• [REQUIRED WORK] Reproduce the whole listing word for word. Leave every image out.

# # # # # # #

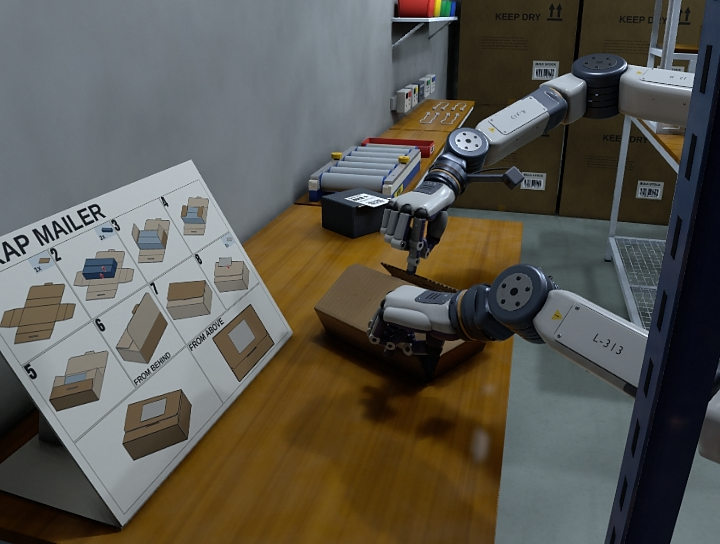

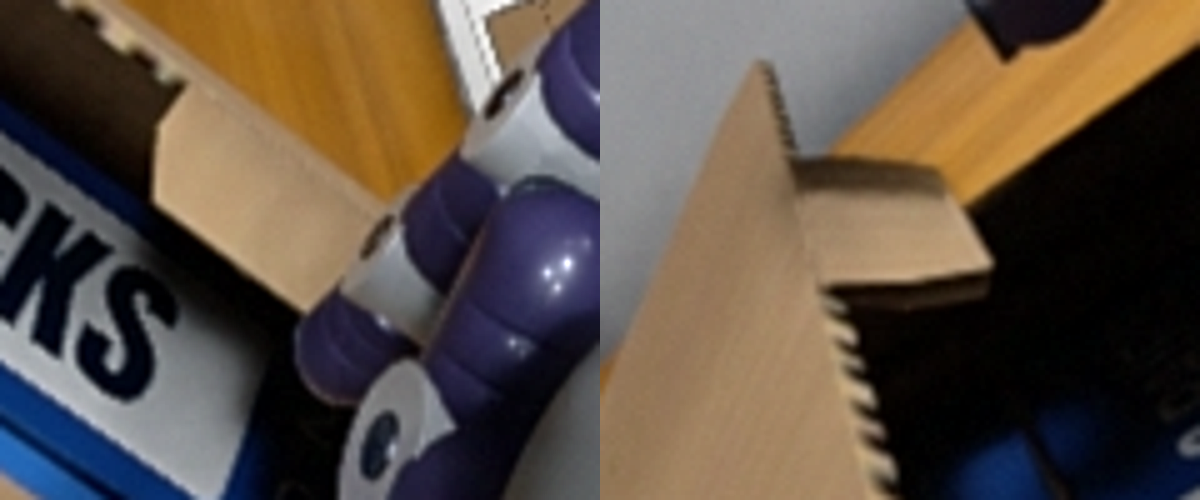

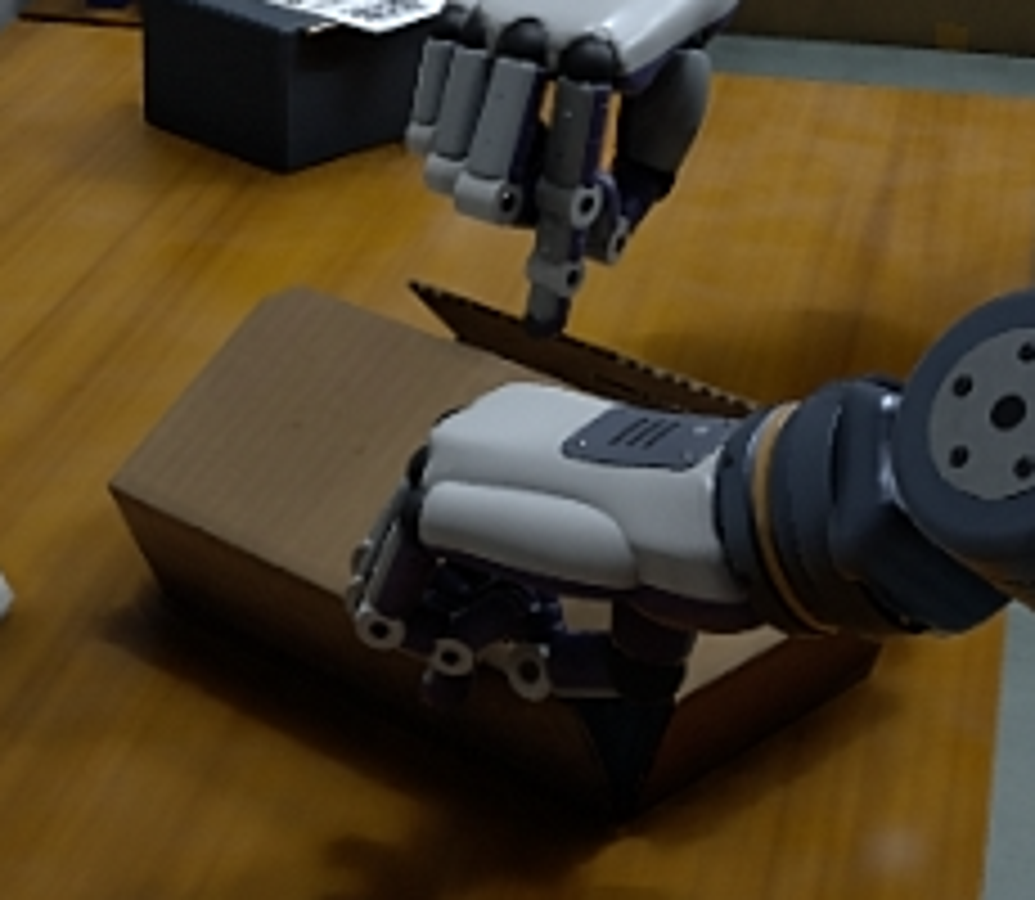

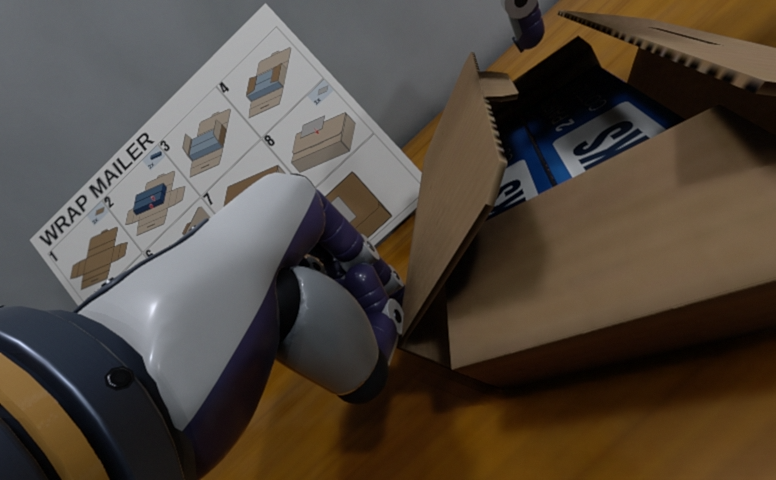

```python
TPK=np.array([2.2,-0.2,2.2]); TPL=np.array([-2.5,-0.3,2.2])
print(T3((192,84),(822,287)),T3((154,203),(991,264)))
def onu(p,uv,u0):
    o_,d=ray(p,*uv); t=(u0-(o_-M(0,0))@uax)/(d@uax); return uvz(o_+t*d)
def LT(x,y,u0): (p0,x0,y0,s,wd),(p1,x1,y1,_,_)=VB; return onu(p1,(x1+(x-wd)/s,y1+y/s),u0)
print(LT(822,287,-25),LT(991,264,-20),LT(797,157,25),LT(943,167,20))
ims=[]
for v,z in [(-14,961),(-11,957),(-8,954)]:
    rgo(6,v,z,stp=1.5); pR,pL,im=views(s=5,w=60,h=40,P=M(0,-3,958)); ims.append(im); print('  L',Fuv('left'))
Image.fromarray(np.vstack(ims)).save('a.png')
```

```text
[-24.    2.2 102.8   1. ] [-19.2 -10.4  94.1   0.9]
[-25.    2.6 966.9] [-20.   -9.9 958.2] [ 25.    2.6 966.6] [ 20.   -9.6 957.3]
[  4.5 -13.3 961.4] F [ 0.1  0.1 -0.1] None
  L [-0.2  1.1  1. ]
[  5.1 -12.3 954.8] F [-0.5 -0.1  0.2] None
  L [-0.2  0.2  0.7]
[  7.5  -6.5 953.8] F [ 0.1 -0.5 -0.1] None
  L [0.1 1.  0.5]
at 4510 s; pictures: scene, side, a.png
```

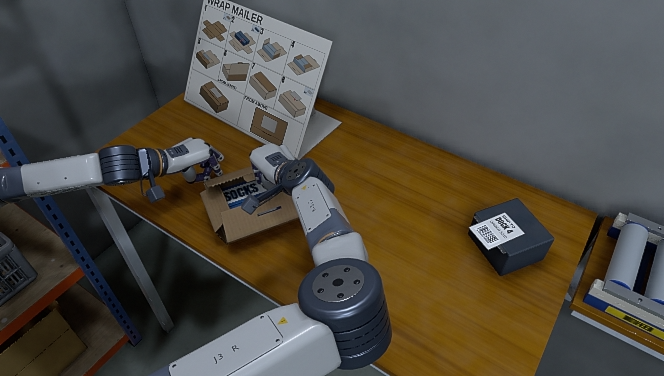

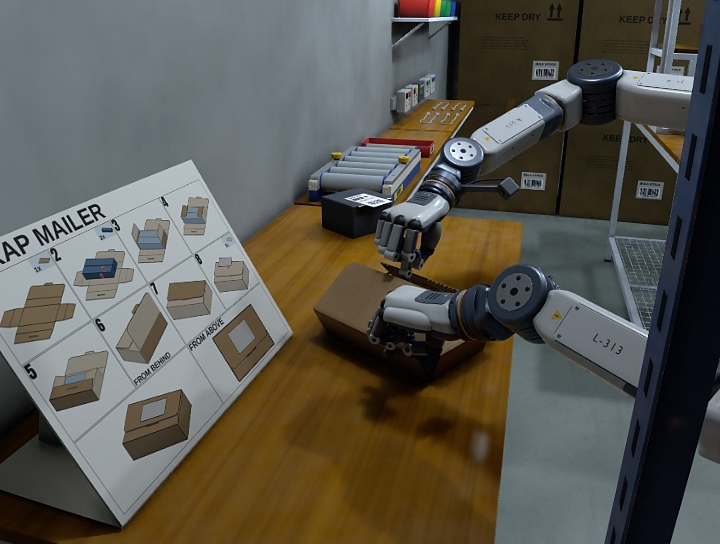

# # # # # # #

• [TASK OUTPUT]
```python
TPK=np.array([2.2,-0.2,2.2]); TPL=np.array([-2.5,-0.3,2.2])
print(T3((192,84),(822,287)),T3((154,203),(991,264)))
def onu(p,uv,u0):
    o_,d=ray(p,*uv); t=(u0-(o_-M(0,0))@uax)/(d@uax); return uvz(o_+t*d)
def LT(x,y,u0): (p0,x0,y0,s,wd),(p1,x1,y1,_,_)=VB; return onu(p1,(x1+(x-wd)/s,y1+y/s),u0)
print(LT(822,287,-25),LT(991,264,-20),LT(797,157,25),LT(943,167,20))
ims=[]
for v,z in [(-14,961),(-11,957),(-8,954)]:
    rgo(6,v,z,stp=1.5); pR,pL,im=views(s=5,w=60,h=40,P=M(0,-3,958)); ims.append(im); print('  L',Fuv('left'))
Image.fromarray(np.vstack(ims)).save('a.png')
```

```text
[-24.    2.2 102.8   1. ] [-19.2 -10.4  94.1   0.9]
[-25.    2.6 966.9] [-20.   -9.9 958.2] [ 25.    2.6 966.6] [ 20.   -9.6 957.3]
[  4.5 -13.3 961.4] F [ 0.1  0.1 -0.1] None
  L [-0.2  1.1  1. ]
[  5.1 -12.3 954.8] F [-0.5 -0.1  0.2] None
  L [-0.2  0.2  0.7]
[  7.5  -6.5 953.8] F [ 0.1 -0.5 -0.1] None
  L [0.1 1.  0.5]
at 4510 s; pictures: scene, side, a.png
```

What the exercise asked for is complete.